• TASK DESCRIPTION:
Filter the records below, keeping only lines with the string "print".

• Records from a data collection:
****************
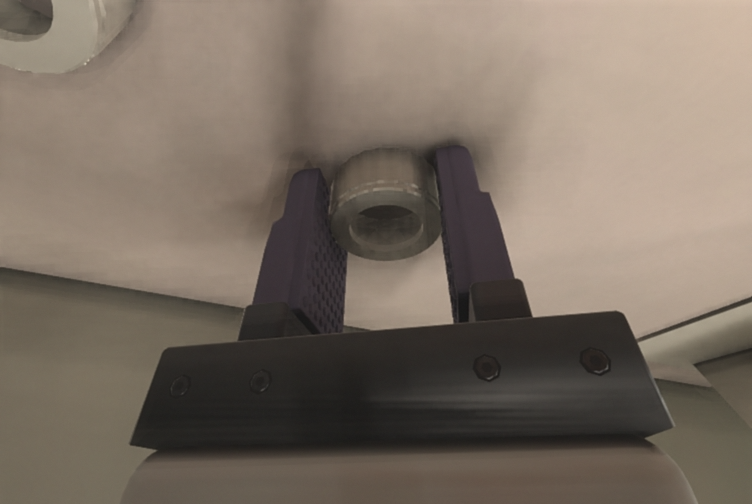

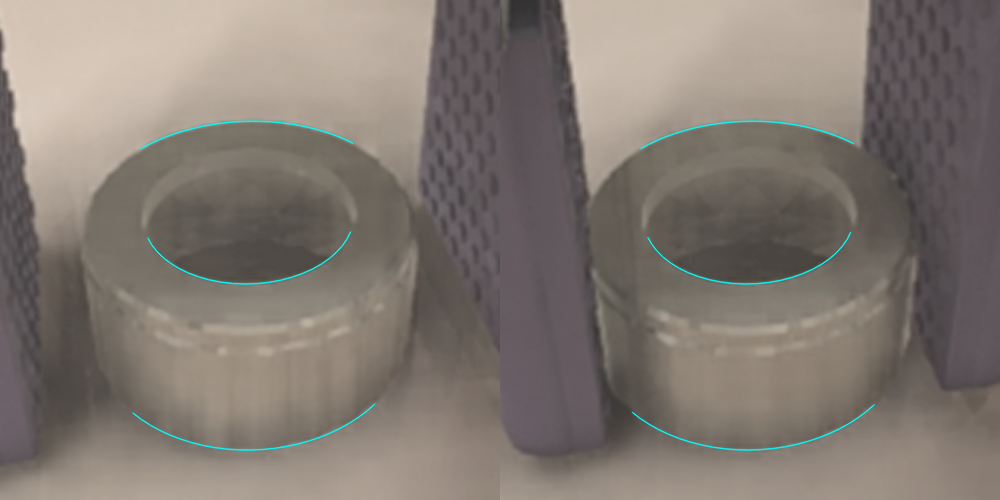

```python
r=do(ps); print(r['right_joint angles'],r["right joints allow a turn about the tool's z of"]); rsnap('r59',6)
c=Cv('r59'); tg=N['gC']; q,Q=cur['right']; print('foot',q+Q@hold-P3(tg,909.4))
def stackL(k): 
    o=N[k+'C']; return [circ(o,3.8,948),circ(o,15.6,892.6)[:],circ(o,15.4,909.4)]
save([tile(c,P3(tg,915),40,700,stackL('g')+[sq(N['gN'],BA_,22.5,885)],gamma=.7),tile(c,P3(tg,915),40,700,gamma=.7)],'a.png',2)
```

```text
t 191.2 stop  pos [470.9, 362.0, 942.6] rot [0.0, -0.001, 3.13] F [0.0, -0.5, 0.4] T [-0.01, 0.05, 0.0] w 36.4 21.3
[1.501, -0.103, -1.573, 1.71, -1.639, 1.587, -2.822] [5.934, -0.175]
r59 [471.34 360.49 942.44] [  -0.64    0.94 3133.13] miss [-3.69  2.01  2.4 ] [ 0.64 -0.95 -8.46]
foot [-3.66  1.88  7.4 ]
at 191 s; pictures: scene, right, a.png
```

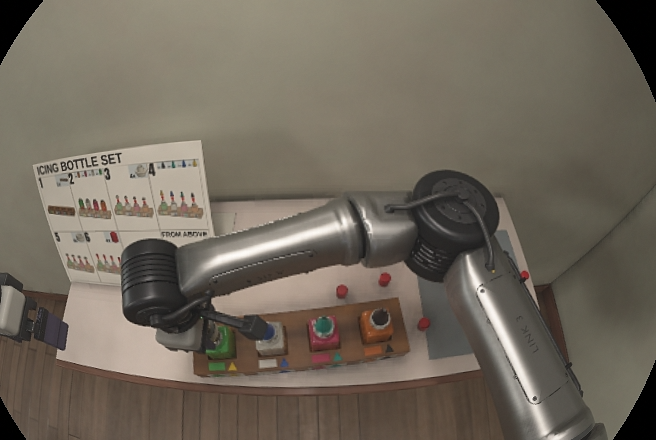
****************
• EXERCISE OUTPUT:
r=do(ps); print(r['right_joint angles'],r["right joints allow a turn about the tool's z of"]); rsnap('r59',6)
c=Cv('r59'); tg=N['gC']; q,Q=cur['right']; print('foot',q+Q@hold-P3(tg,909.4))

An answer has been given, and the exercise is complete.